In summary, amphetamine triggers DAT phosphorylation through 4 distinct protein kinases and affects the expression of EAAT3 in DA neurons. Methamphetamine triggers transporter phosphorylation through at least 3 or possibly the same 4 protein kinases as amphetamine, affects the expression of EAAT1 and EAAT2 in glia (and
possibly affects EAAT3 expression in human DA neurons, based upon animal models), and acts as an agonist at sigma receptors in DA neurons.
All of the mechanisms that I mentioned above mediate the CNS stimulant effects of amphetamine or methamphetamine at the cellular level in DA and/or glutamate neurons and glial cells (e.g., astrocytes).
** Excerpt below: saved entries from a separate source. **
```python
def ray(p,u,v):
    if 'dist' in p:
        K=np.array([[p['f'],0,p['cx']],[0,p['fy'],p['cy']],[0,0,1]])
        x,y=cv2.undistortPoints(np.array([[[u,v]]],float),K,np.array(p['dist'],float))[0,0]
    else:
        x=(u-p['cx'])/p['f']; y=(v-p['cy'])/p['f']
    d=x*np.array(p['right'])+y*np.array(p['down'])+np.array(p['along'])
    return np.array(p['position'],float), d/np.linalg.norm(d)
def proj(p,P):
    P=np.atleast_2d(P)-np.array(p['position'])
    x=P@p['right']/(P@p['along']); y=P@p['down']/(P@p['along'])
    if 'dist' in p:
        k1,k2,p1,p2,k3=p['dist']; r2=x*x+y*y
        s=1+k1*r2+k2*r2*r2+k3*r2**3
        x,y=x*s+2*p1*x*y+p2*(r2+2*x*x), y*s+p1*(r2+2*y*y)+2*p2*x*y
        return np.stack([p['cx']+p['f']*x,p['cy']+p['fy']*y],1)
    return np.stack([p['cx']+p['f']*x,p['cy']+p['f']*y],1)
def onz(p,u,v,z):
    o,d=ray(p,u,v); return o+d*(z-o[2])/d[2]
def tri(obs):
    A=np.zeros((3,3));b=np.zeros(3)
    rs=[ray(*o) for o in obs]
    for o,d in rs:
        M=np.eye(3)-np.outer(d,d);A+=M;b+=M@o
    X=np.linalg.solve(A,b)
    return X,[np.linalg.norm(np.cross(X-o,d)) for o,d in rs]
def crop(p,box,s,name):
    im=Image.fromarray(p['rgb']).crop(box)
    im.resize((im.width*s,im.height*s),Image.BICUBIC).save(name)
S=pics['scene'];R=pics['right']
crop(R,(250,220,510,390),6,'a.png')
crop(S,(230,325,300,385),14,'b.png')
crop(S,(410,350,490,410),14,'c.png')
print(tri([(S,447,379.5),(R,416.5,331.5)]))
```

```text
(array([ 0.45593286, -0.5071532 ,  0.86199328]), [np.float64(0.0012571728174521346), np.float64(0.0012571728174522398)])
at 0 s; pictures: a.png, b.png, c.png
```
I'm not going to comment on the signaling mechanisms of either compound in norepinephrine neurons since these mechanisms haven't been fully elucidated; however, some of the signaling mechanisms are common to both DA and NE neurons. I will point out that TAAR1-mediated transporter phosphorylation appears to induce slightly different effects on transporter function in DA and NE neurons though.
2. As noted above, methamphetamine appears to act on certain mechanisms which amphetamine does not (methamphetamine only: EAAT1, EAAT2, sigma receptors), and vice versa (amphetamine only: EAAT3). All of methamphetamine's unique targets (EAAT1, EAAT2, sigma receptors) are implicated in the development of meth-induced neurotoxicity or neurodegeneration. [See the WP methamphetamine article's
pharmacodynamics and
neurotoxicity sections for sources] A very recent review on EAAT3 indicated that amphetamine's effects on EAAT3 expression in DA neurons may play a role in the development of amphetamine addiction via influencing learning and memory through increased glutamate receptor signaling, but it did not mention anything about neurotoxicity. [
ref3 (paywalled review)] This is probably because, unlike EAAT2 which is responsible for the majority of glutamate reuptake in the brain, EAAT3 plays only a minor role in overall glutamate reuptake.
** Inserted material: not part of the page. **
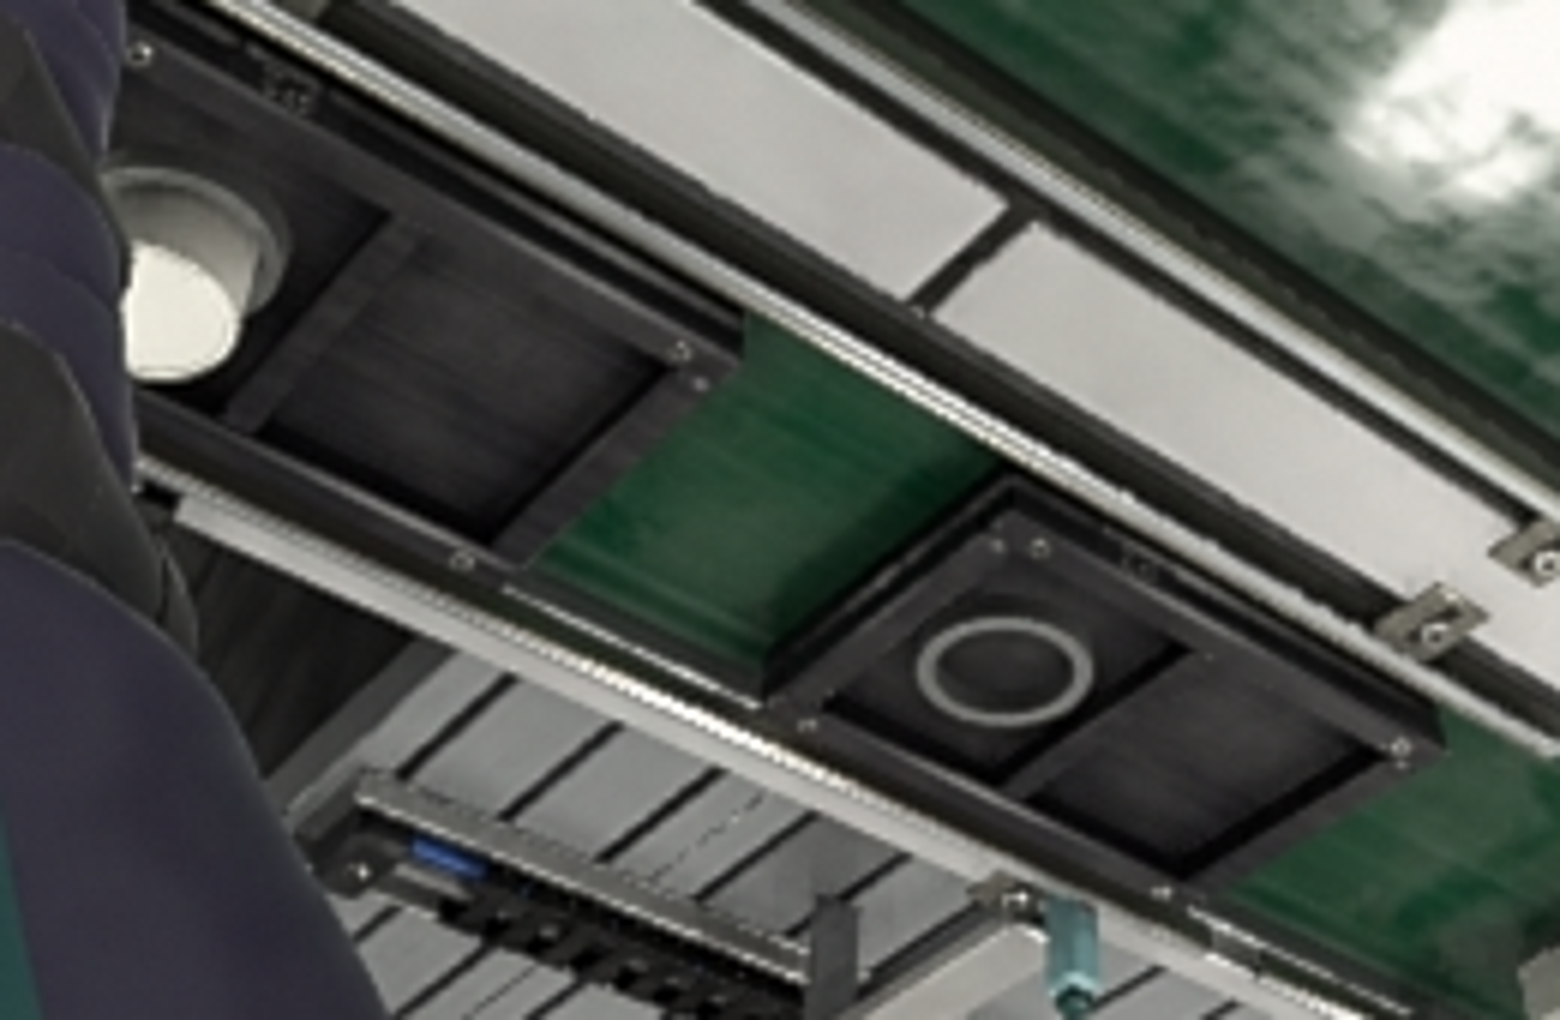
The extent to which each compound induces brain hyperthermia also has a strong influence on the neurotoxic effects of each compound. [
ref]
There may be other mechanisms which mediate amphetamine and/or methamphetamine-induced neurotoxicity which have yet to be identified. What I've covered here is limited to what is currently known and that I've found following extensive literature searches for each compound.
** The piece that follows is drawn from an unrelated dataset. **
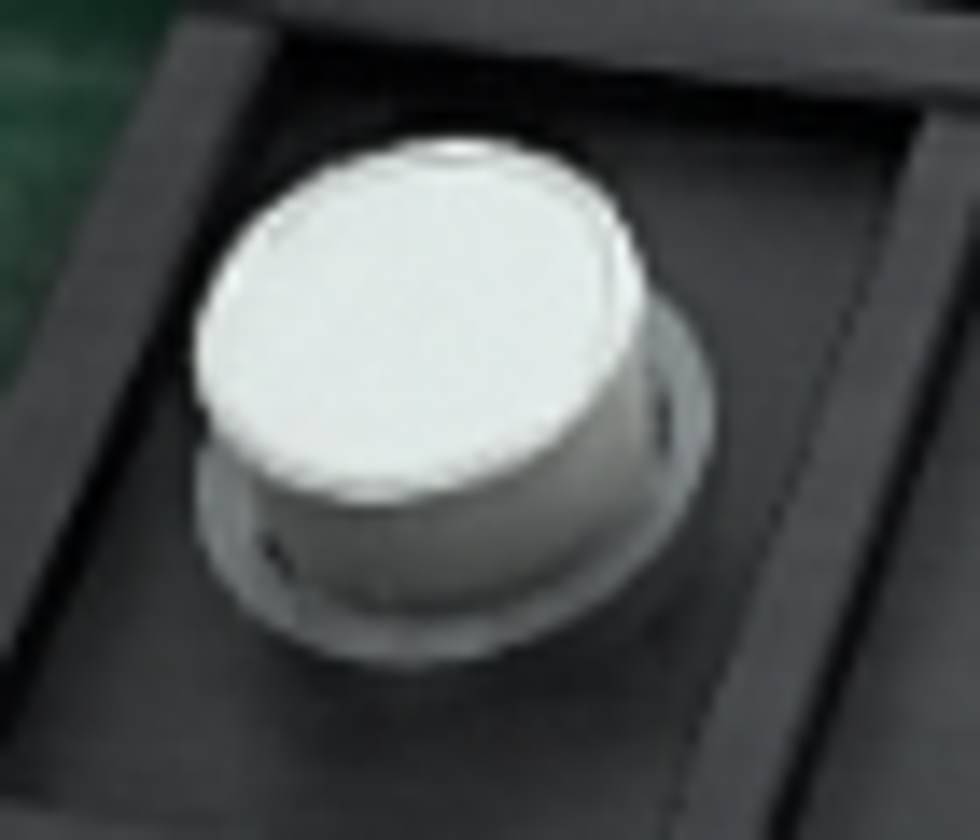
3. I don't think blood plasma concentrations of either compound correlate well with the induction of neurotoxicity in humans. I'm going to emphasize here that any research on animals will not even remotely reflect upon humans in this regard, because the doses required to trigger amph- and meth-induced neurotoxicity starkly differs across species. This might be partly explained by the fact that each compound has a starkly different affinity for TAAR1 across species. This variance in neurotoxicity across species could also be due to these compounds binding with different affinities to other known (e.g., sigma receptors) or unidentified intracellular targets in different species.
Is it true that Desoxyn gives clearer thoughts and more "control" and at the same time less side effects or is that just placebo?
To my knowledge, this effect hasn't been shown in any human RCTs, so there's no reason to believe that this is true.